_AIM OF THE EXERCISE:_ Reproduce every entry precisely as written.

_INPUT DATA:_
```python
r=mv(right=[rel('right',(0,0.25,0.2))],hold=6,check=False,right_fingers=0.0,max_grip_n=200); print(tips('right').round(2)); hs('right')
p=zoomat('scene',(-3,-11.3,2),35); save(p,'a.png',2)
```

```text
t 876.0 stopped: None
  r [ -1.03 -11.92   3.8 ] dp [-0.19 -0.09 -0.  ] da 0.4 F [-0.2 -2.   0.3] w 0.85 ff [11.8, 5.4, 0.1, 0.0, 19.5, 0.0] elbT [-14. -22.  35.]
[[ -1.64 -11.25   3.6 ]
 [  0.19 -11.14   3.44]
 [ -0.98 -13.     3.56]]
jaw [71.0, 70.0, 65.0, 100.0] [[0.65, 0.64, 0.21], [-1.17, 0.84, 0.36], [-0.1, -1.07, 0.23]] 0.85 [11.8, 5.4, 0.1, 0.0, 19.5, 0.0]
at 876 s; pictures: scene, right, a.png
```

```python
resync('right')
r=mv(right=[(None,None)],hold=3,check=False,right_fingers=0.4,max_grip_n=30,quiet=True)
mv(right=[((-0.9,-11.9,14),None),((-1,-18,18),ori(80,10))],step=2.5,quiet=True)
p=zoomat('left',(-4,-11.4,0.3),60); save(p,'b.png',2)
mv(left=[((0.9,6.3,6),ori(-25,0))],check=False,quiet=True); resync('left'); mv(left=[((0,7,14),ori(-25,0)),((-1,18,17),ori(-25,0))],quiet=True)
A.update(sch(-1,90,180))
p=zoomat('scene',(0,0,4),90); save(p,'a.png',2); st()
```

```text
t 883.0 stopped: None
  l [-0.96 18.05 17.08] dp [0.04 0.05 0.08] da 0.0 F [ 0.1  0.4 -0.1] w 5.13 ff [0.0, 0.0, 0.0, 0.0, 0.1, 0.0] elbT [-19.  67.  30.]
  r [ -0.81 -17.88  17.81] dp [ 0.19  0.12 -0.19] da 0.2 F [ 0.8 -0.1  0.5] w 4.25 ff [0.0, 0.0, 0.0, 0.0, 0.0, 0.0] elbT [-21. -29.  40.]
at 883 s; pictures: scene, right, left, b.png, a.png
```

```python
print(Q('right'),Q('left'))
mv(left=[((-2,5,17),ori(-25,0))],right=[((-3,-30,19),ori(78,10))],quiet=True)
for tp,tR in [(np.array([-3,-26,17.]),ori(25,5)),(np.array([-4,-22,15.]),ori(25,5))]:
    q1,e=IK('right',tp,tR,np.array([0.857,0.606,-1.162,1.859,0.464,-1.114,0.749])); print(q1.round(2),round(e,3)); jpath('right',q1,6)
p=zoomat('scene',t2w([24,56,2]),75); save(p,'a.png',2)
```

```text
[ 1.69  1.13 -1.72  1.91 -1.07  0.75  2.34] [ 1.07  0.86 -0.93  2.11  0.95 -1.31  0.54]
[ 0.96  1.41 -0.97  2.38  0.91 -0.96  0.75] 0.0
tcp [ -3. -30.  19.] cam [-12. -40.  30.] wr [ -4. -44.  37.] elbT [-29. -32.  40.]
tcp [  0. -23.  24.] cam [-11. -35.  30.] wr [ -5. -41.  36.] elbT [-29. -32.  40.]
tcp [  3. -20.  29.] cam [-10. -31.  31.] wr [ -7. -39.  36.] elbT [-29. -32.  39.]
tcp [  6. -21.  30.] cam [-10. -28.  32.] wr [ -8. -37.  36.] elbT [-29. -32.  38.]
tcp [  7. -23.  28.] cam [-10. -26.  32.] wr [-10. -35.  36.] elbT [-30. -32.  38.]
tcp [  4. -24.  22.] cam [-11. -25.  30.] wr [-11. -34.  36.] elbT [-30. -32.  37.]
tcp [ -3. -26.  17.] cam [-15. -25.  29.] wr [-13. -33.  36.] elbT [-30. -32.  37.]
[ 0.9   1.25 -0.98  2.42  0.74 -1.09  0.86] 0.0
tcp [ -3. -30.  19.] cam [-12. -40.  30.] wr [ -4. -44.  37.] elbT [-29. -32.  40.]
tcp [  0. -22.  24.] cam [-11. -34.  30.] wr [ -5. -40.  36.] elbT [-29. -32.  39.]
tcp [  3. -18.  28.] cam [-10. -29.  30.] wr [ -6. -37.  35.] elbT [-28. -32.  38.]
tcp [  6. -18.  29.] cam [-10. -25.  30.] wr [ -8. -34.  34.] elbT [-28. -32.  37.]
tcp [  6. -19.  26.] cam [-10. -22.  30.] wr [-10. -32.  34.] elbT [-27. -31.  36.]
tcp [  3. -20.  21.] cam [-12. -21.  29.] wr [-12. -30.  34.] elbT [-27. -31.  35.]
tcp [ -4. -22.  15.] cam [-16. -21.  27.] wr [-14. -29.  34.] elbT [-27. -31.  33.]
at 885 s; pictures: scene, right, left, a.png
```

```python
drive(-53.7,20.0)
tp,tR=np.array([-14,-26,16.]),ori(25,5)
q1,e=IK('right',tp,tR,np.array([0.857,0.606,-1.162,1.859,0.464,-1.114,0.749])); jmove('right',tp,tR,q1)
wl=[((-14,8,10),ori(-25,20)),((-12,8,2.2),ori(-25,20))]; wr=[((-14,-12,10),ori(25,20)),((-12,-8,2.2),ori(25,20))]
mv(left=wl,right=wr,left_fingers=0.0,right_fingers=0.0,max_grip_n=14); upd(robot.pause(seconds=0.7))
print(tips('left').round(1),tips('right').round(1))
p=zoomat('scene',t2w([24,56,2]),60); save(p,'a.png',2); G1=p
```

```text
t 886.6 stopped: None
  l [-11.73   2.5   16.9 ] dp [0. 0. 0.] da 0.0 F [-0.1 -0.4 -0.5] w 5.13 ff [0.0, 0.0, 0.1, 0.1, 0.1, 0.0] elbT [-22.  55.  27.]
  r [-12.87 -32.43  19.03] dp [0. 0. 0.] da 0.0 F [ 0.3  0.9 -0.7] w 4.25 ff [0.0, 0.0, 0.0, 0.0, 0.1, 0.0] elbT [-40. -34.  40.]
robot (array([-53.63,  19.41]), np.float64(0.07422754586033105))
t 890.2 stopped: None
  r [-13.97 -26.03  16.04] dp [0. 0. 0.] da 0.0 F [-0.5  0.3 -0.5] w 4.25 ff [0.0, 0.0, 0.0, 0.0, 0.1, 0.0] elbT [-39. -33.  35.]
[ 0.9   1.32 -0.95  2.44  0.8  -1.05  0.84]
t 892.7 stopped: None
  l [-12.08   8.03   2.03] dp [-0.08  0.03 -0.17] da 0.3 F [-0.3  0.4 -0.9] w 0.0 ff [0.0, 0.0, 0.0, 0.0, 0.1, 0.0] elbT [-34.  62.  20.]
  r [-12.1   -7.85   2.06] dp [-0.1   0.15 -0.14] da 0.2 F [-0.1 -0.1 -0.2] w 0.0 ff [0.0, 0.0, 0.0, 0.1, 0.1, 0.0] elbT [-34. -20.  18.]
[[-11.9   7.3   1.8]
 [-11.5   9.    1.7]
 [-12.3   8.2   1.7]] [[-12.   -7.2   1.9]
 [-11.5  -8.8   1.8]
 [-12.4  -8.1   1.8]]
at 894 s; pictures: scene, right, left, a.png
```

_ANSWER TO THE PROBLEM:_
```python
r=mv(right=[rel('right',(0,0.25,0.2))],hold=6,check=False,right_fingers=0.0,max_grip_n=200); print(tips('right').round(2)); hs('right')
p=zoomat('scene',(-3,-11.3,2),35); save(p,'a.png',2)
```

```text
t 876.0 stopped: None
  r [ -1.03 -11.92   3.8 ] dp [-0.19 -0.09 -0.  ] da 0.4 F [-0.2 -2.   0.3] w 0.85 ff [11.8, 5.4, 0.1, 0.0, 19.5, 0.0] elbT [-14. -22.  35.]
[[ -1.64 -11.25   3.6 ]
 [  0.19 -11.14   3.44]
 [ -0.98 -13.     3.56]]
jaw [71.0, 70.0, 65.0, 100.0] [[0.65, 0.64, 0.21], [-1.17, 0.84, 0.36], [-0.1, -1.07, 0.23]] 0.85 [11.8, 5.4, 0.1, 0.0, 19.5, 0.0]
at 876 s; pictures: scene, right, a.png
```

```python
resync('right')
r=mv(right=[(None,None)],hold=3,check=False,right_fingers=0.4,max_grip_n=30,quiet=True)
mv(right=[((-0.9,-11.9,14),None),((-1,-18,18),ori(80,10))],step=2.5,quiet=True)
p=zoomat('left',(-4,-11.4,0.3),60); save(p,'b.png',2)
mv(left=[((0.9,6.3,6),ori(-25,0))],check=False,quiet=True); resync('left'); mv(left=[((0,7,14),ori(-25,0)),((-1,18,17),ori(-25,0))],quiet=True)
A.update(sch(-1,90,180))
p=zoomat('scene',(0,0,4),90); save(p,'a.png',2); st()
```

```text
t 883.0 stopped: None
  l [-0.96 18.05 17.08] dp [0.04 0.05 0.08] da 0.0 F [ 0.1  0.4 -0.1] w 5.13 ff [0.0, 0.0, 0.0, 0.0, 0.1, 0.0] elbT [-19.  67.  30.]
  r [ -0.81 -17.88  17.81] dp [ 0.19  0.12 -0.19] da 0.2 F [ 0.8 -0.1  0.5] w 4.25 ff [0.0, 0.0, 0.0, 0.0, 0.0, 0.0] elbT [-21. -29.  40.]
at 883 s; pictures: scene, right, left, b.png, a.png
```

```python
print(Q('right'),Q('left'))
mv(left=[((-2,5,17),ori(-25,0))],right=[((-3,-30,19),ori(78,10))],quiet=True)
for tp,tR in [(np.array([-3,-26,17.]),ori(25,5)),(np.array([-4,-22,15.]),ori(25,5))]:
    q1,e=IK('right',tp,tR,np.array([0.857,0.606,-1.162,1.859,0.464,-1.114,0.749])); print(q1.round(2),round(e,3)); jpath('right',q1,6)
p=zoomat('scene',t2w([24,56,2]),75); save(p,'a.png',2)
```

```text
[ 1.69  1.13 -1.72  1.91 -1.07  0.75  2.34] [ 1.07  0.86 -0.93  2.11  0.95 -1.31  0.54]
[ 0.96  1.41 -0.97  2.38  0.91 -0.96  0.75] 0.0
tcp [ -3. -30.  19.] cam [-12. -40.  30.] wr [ -4. -44.  37.] elbT [-29. -32.  40.]
tcp [  0. -23.  24.] cam [-11. -35.  30.] wr [ -5. -41.  36.] elbT [-29. -32.  40.]
tcp [  3. -20.  29.] cam [-10. -31.  31.] wr [ -7. -39.  36.] elbT [-29. -32.  39.]
tcp [  6. -21.  30.] cam [-10. -28.  32.] wr [ -8. -37.  36.] elbT [-29. -32.  38.]
tcp [  7. -23.  28.] cam [-10. -26.  32.] wr [-10. -35.  36.] elbT [-30. -32.  38.]
tcp [  4. -24.  22.] cam [-11. -25.  30.] wr [-11. -34.  36.] elbT [-30. -32.  37.]
tcp [ -3. -26.  17.] cam [-15. -25.  29.] wr [-13. -33.  36.] elbT [-30. -32.  37.]
[ 0.9   1.25 -0.98  2.42  0.74 -1.09  0.86] 0.0
tcp [ -3. -30.  19.] cam [-12. -40.  30.] wr [ -4. -44.  37.] elbT [-29. -32.  40.]
tcp [  0. -22.  24.] cam [-11. -34.  30.] wr [ -5. -40.  36.] elbT [-29. -32.  39.]
tcp [  3. -18.  28.] cam [-10. -29.  30.] wr [ -6. -37.  35.] elbT [-28. -32.  38.]
tcp [  6. -18.  29.] cam [-10. -25.  30.] wr [ -8. -34.  34.] elbT [-28. -32.  37.]
tcp [  6. -19.  26.] cam [-10. -22.  30.] wr [-10. -32.  34.] elbT [-27. -31.  36.]
tcp [  3. -20.  21.] cam [-12. -21.  29.] wr [-12. -30.  34.] elbT [-27. -31.  35.]
tcp [ -4. -22.  15.] cam [-16. -21.  27.] wr [-14. -29.  34.] elbT [-27. -31.  33.]
at 885 s; pictures: scene, right, left, a.png
```

```python
drive(-53.7,20.0)
tp,tR=np.array([-14,-26,16.]),ori(25,5)
q1,e=IK('right',tp,tR,np.array([0.857,0.606,-1.162,1.859,0.464,-1.114,0.749])); jmove('right',tp,tR,q1)
wl=[((-14,8,10),ori(-25,20)),((-12,8,2.2),ori(-25,20))]; wr=[((-14,-12,10),ori(25,20)),((-12,-8,2.2),ori(25,20))]
mv(left=wl,right=wr,left_fingers=0.0,right_fingers=0.0,max_grip_n=14); upd(robot.pause(seconds=0.7))
print(tips('left').round(1),tips('right').round(1))
p=zoomat('scene',t2w([24,56,2]),60); save(p,'a.png',2); G1=p
```

```text
t 886.6 stopped: None
  l [-11.73   2.5   16.9 ] dp [0. 0. 0.] da 0.0 F [-0.1 -0.4 -0.5] w 5.13 ff [0.0, 0.0, 0.1, 0.1, 0.1, 0.0] elbT [-22.  55.  27.]
  r [-12.87 -32.43  19.03] dp [0. 0. 0.] da 0.0 F [ 0.3  0.9 -0.7] w 4.25 ff [0.0, 0.0, 0.0, 0.0, 0.1, 0.0] elbT [-40. -34.  40.]
robot (array([-53.63,  19.41]), np.float64(0.07422754586033105))
t 890.2 stopped: None
  r [-13.97 -26.03  16.04] dp [0. 0. 0.] da 0.0 F [-0.5  0.3 -0.5] w 4.25 ff [0.0, 0.0, 0.0, 0.0, 0.1, 0.0] elbT [-39. -33.  35.]
[ 0.9   1.32 -0.95  2.44  0.8  -1.05  0.84]
t 892.7 stopped: None
  l [-12.08   8.03   2.03] dp [-0.08  0.03 -0.17] da 0.3 F [-0.3  0.4 -0.9] w 0.0 ff [0.0, 0.0, 0.0, 0.0, 0.1, 0.0] elbT [-34.  62.  20.]
  r [-12.1   -7.85   2.06] dp [-0.1   0.15 -0.14] da 0.2 F [-0.1 -0.1 -0.2] w 0.0 ff [0.0, 0.0, 0.0, 0.1, 0.1, 0.0] elbT [-34. -20.  18.]
[[-11.9   7.3   1.8]
 [-11.5   9.    1.7]
 [-12.3   8.2   1.7]] [[-12.   -7.2   1.9]
 [-11.5  -8.8   1.8]
 [-12.4  -8.1   1.8]]
at 894 s; pictures: scene, right, left, a.png
```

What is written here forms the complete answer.